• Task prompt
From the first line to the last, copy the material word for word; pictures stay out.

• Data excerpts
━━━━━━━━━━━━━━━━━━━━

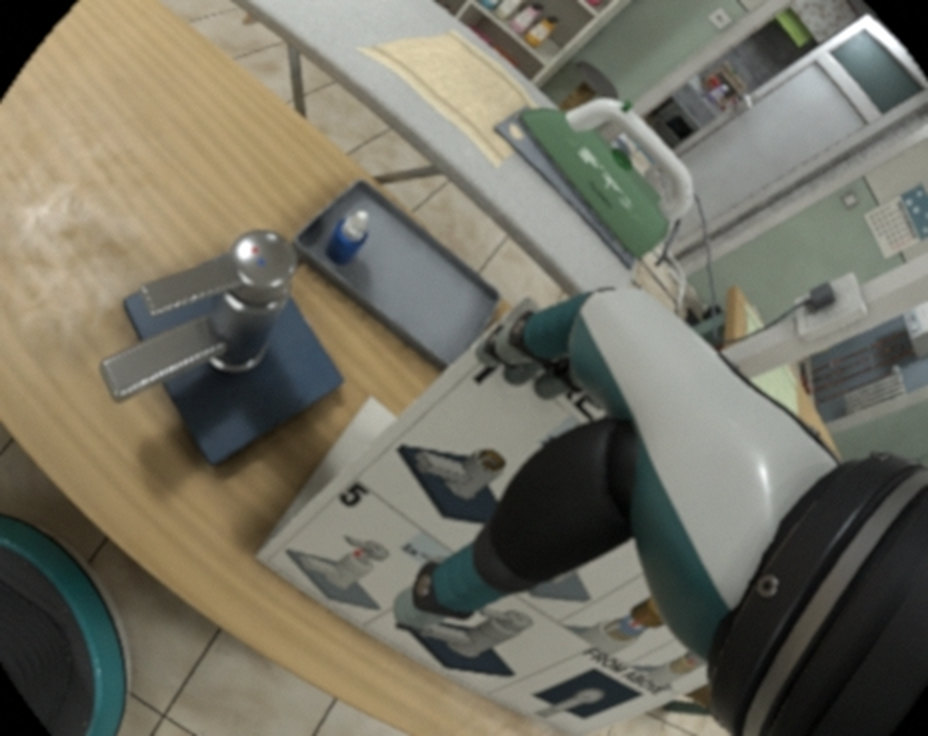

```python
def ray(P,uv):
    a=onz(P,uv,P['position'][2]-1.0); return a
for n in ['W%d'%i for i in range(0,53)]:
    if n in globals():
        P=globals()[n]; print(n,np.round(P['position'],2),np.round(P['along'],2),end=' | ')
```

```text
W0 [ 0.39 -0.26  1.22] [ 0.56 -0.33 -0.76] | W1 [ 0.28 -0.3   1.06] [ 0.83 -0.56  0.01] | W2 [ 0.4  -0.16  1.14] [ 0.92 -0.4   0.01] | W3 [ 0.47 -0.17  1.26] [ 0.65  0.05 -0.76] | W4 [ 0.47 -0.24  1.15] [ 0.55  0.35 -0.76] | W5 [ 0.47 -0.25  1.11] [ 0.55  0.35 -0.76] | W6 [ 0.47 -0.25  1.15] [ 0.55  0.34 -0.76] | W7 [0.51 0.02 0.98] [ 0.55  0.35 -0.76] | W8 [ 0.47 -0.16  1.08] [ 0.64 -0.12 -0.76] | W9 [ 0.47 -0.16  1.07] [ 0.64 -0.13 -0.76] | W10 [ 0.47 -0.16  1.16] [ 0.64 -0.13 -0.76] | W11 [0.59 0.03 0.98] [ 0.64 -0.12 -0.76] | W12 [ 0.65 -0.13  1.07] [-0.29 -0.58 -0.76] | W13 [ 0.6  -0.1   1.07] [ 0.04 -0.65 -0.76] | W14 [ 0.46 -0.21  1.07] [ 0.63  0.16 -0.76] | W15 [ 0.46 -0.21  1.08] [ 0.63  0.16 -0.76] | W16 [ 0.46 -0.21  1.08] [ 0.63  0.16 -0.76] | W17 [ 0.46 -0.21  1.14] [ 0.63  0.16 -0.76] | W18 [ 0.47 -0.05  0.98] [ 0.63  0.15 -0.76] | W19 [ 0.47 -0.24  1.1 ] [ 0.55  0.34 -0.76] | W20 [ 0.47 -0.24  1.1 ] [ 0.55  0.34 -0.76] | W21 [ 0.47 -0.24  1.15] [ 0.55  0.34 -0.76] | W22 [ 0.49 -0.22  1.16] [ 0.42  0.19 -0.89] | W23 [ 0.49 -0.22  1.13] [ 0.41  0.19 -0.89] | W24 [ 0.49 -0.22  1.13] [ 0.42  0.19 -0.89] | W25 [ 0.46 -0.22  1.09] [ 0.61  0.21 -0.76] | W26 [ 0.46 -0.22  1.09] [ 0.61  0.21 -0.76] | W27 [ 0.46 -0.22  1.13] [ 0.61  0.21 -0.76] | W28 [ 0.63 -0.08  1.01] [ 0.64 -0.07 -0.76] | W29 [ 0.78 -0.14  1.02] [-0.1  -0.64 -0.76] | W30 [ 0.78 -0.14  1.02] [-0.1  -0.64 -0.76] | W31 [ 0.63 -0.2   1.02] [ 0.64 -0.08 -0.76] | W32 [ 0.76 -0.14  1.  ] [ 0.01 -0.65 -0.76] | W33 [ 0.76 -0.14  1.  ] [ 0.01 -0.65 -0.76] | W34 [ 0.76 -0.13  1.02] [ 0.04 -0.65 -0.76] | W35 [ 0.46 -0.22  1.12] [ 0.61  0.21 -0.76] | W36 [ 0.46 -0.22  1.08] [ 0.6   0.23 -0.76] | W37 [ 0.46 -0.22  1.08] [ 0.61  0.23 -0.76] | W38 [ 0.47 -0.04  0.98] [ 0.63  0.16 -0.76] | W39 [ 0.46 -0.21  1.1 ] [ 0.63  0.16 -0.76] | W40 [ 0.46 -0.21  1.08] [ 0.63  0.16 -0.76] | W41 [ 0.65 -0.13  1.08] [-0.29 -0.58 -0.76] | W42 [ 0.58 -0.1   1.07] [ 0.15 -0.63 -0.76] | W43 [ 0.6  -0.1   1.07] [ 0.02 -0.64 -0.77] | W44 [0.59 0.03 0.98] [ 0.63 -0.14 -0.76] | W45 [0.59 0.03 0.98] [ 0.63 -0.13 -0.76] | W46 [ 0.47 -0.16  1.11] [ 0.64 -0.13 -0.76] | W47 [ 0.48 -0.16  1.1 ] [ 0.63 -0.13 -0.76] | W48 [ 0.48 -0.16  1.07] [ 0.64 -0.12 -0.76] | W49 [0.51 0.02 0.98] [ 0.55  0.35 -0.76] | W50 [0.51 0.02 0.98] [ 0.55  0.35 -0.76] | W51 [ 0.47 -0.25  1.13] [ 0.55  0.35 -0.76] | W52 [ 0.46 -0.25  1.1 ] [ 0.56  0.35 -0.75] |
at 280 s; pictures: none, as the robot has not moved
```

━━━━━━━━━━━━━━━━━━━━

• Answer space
```python
def ray(P,uv):
    a=onz(P,uv,P['position'][2]-1.0); return a
for n in ['W%d'%i for i in range(0,53)]:
    if n in globals():
        P=globals()[n]; print(n,np.round(P['position'],2),np.round(P['along'],2),end=' | ')
```

```text
W0 [ 0.39 -0.26  1.22] [ 0.56 -0.33 -0.76] | W1 [ 0.28 -0.3   1.06] [ 0.83 -0.56  0.01] | W2 [ 0.4  -0.16  1.14] [ 0.92 -0.4   0.01] | W3 [ 0.47 -0.17  1.26] [ 0.65  0.05 -0.76] | W4 [ 0.47 -0.24  1.15] [ 0.55  0.35 -0.76] | W5 [ 0.47 -0.25  1.11] [ 0.55  0.35 -0.76] | W6 [ 0.47 -0.25  1.15] [ 0.55  0.34 -0.76] | W7 [0.51 0.02 0.98] [ 0.55  0.35 -0.76] | W8 [ 0.47 -0.16  1.08] [ 0.64 -0.12 -0.76] | W9 [ 0.47 -0.16  1.07] [ 0.64 -0.13 -0.76] | W10 [ 0.47 -0.16  1.16] [ 0.64 -0.13 -0.76] | W11 [0.59 0.03 0.98] [ 0.64 -0.12 -0.76] | W12 [ 0.65 -0.13  1.07] [-0.29 -0.58 -0.76] | W13 [ 0.6  -0.1   1.07] [ 0.04 -0.65 -0.76] | W14 [ 0.46 -0.21  1.07] [ 0.63  0.16 -0.76] | W15 [ 0.46 -0.21  1.08] [ 0.63  0.16 -0.76] | W16 [ 0.46 -0.21  1.08] [ 0.63  0.16 -0.76] | W17 [ 0.46 -0.21  1.14] [ 0.63  0.16 -0.76] | W18 [ 0.47 -0.05  0.98] [ 0.63  0.15 -0.76] | W19 [ 0.47 -0.24  1.1 ] [ 0.55  0.34 -0.76] | W20 [ 0.47 -0.24  1.1 ] [ 0.55  0.34 -0.76] | W21 [ 0.47 -0.24  1.15] [ 0.55  0.34 -0.76] | W22 [ 0.49 -0.22  1.16] [ 0.42  0.19 -0.89] | W23 [ 0.49 -0.22  1.13] [ 0.41  0.19 -0.89] | W24 [ 0.49 -0.22  1.13] [ 0.42  0.19 -0.89] | W25 [ 0.46 -0.22  1.09] [ 0.61  0.21 -0.76] | W26 [ 0.46 -0.22  1.09] [ 0.61  0.21 -0.76] | W27 [ 0.46 -0.22  1.13] [ 0.61  0.21 -0.76] | W28 [ 0.63 -0.08  1.01] [ 0.64 -0.07 -0.76] | W29 [ 0.78 -0.14  1.02] [-0.1  -0.64 -0.76] | W30 [ 0.78 -0.14  1.02] [-0.1  -0.64 -0.76] | W31 [ 0.63 -0.2   1.02] [ 0.64 -0.08 -0.76] | W32 [ 0.76 -0.14  1.  ] [ 0.01 -0.65 -0.76] | W33 [ 0.76 -0.14  1.  ] [ 0.01 -0.65 -0.76] | W34 [ 0.76 -0.13  1.02] [ 0.04 -0.65 -0.76] | W35 [ 0.46 -0.22  1.12] [ 0.61  0.21 -0.76] | W36 [ 0.46 -0.22  1.08] [ 0.6   0.23 -0.76] | W37 [ 0.46 -0.22  1.08] [ 0.61  0.23 -0.76] | W38 [ 0.47 -0.04  0.98] [ 0.63  0.16 -0.76] | W39 [ 0.46 -0.21  1.1 ] [ 0.63  0.16 -0.76] | W40 [ 0.46 -0.21  1.08] [ 0.63  0.16 -0.76] | W41 [ 0.65 -0.13  1.08] [-0.29 -0.58 -0.76] | W42 [ 0.58 -0.1   1.07] [ 0.15 -0.63 -0.76] | W43 [ 0.6  -0.1   1.07] [ 0.02 -0.64 -0.77] | W44 [0.59 0.03 0.98] [ 0.63 -0.14 -0.76] | W45 [0.59 0.03 0.98] [ 0.63 -0.13 -0.76] | W46 [ 0.47 -0.16  1.11] [ 0.64 -0.13 -0.76] | W47 [ 0.48 -0.16  1.1 ] [ 0.63 -0.13 -0.76] | W48 [ 0.48 -0.16  1.07] [ 0.64 -0.12 -0.76] | W49 [0.51 0.02 0.98] [ 0.55  0.35 -0.76] | W50 [0.51 0.02 0.98] [ 0.55  0.35 -0.76] | W51 [ 0.47 -0.25  1.13] [ 0.55  0.35 -0.76] | W52 [ 0.46 -0.25  1.1 ] [ 0.56  0.35 -0.75] |
at 280 s; pictures: none, as the robot has not moved
```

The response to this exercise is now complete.